Introduction

Central fatigue is characterized by the failure of the nervous system to fully activate motor units of the exercising muscles. The gold standard procedure to measure central fatigue, the twitch interpolation technique (Merton, 1954), has been used for decades and consists of superimposing a supramaximal twitch or high frequency doublets to the peak force developed during a maximal voluntary contraction (MVC)(Gandevia, 2001). The amplitude of the superimposed twitch response is then normalized by the amplitude of a potentiated twitch on resting muscles to calculate voluntary activation (VA) level using the following formula:

VA (%) = 100 – 100 x superImposedTwitch/potentiatedTwitch (1)

One key limit of this method arises when the superimposed twitch is not evoked at the peak force developed during the MVC, resulting in a submaximal measurement of the voluntary activation level. To circumvent this limit, a correction factor (CorrFactor) has been developed to extrapolate the maximal VA using the following formula (Strojnik & Komi, 1998):

expectedVA (%) = 100 – 100 x superImposedTwtich * CorrFactor/potentiated twitch (2)

CorrFactor = forceAtTwitchDelivery/peakMVCForce

While this correction factor is well known and used across the scientific community, it has never been formally validated experimentally.
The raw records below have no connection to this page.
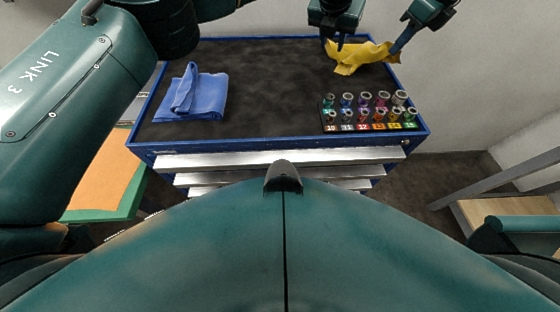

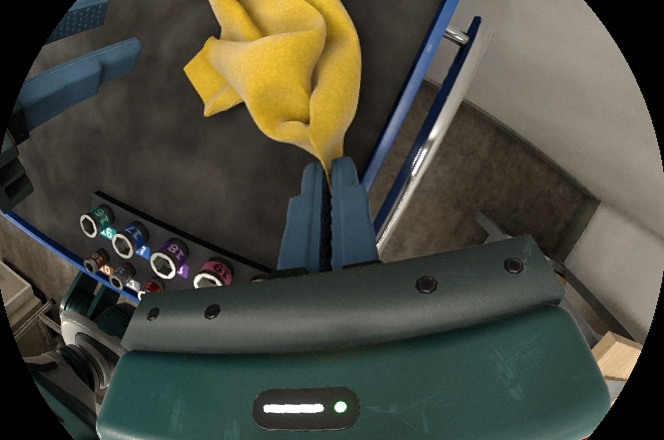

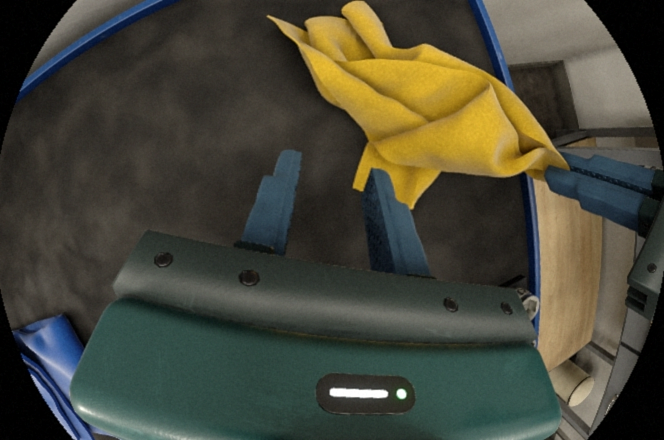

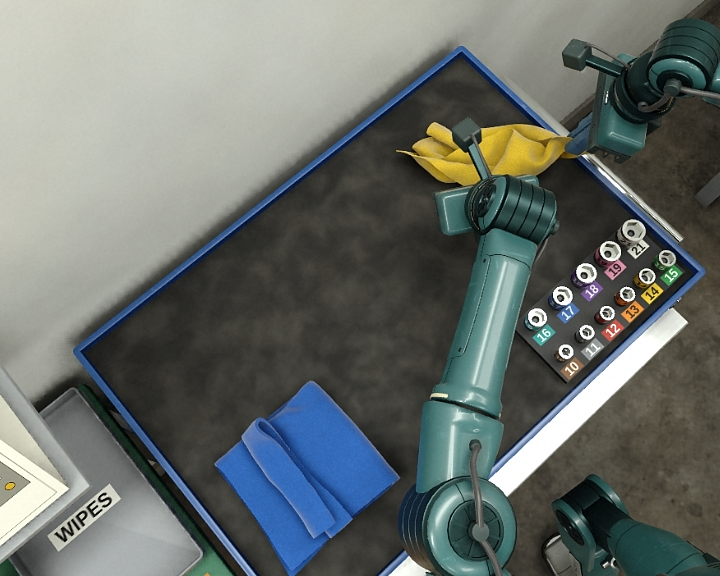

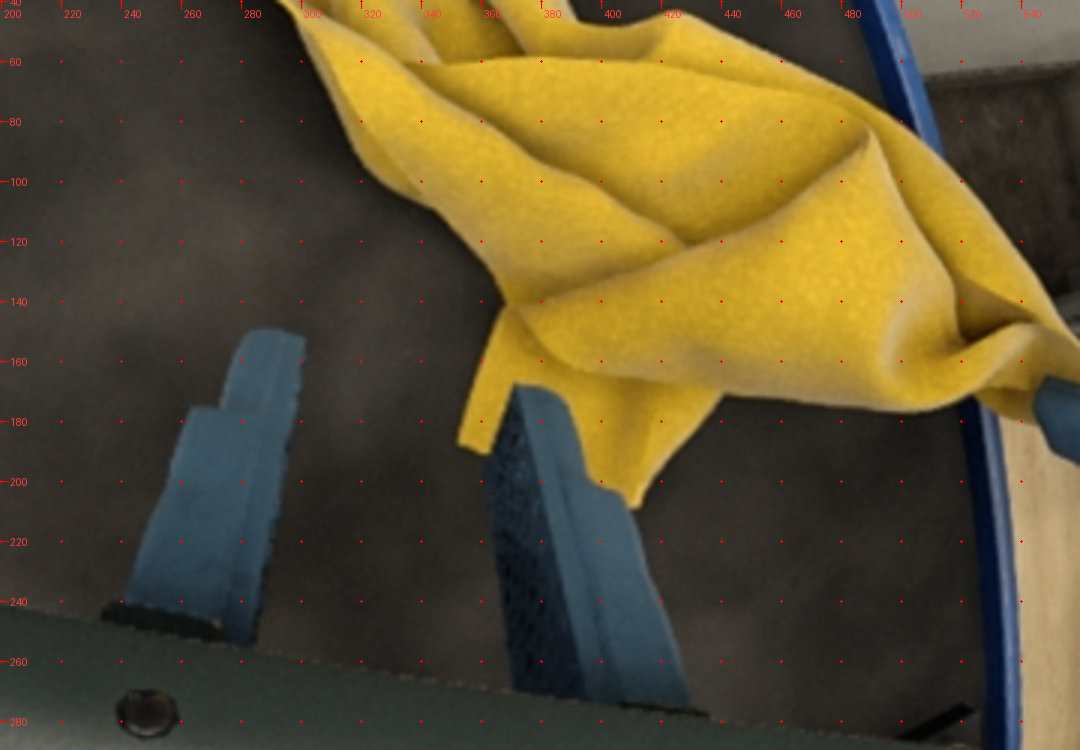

It is therefore unknown if the recalculated VA is accurate, overestimated or underestimated. This prompted us to determine the scientific validity of the correction factor for VA measurements.

Methods

After a period of familiarization, nine subjects (4 women) visited the laboratory to evaluate their VA before, during (every 50s) and after a 5 minutes all-out exercise consisting in producing 60 MVCs of the right knee extensor muscles. Voluntary activation was measured by superimposing at least two single electrical twitches during a 3s MVC and evoking one potentiated twitch 2s post-MVC. One of the superimposed twitches was delivered as close as possible to the peak force of the MVC and the second one at a submaximal force level. The VA level of the near maximal superimposed twitch was calculated using the standard formula (1), whereas the VA level of the submaximal superimposed twitch was calculated using the correction factor (2).

Results

Among all subjects, a total of 148 MVCs were recorded in a rested and fatigued condition during which VA was measured. In average, the near maximal superimposed twitch was evoked at 96 ± 4 % of MVC peak force. In contrast, the submaximal superimposed twitch was delivered at 85 ± 10% of MVC peak force. Both methods calculated a non-corrected VA level of 85 ± 11% and 79 ± 15% (P < 0.0001), respectively. When the correction factor was applied, the submaximal VA was increased to 83 ± 11 %, which remained significantly different than the expected VA (P = 0.0037). Importantly, in some cases the correction factor underestimated the expected VA, in others it overestimated it. Rarely (19 out of 148), the correction factor provided an accurate estimation of VA (i.e. within ±1% of the expected VA).

Conclusion 

Overall, our results show that the correction factor typically used in the literature does not effectively correct for suboptimal superimposed twitch delivery. These results should raise awareness on the importance to deliver superimposed twitch at or near the peak force of MVC. If a correction factor should be applied, a new method should be developed.

References

Gandevia, S. C. (2001). Spinal and supraspinal factors in human muscle fatigue. Physiological Reviews, 81, 1725–1789. 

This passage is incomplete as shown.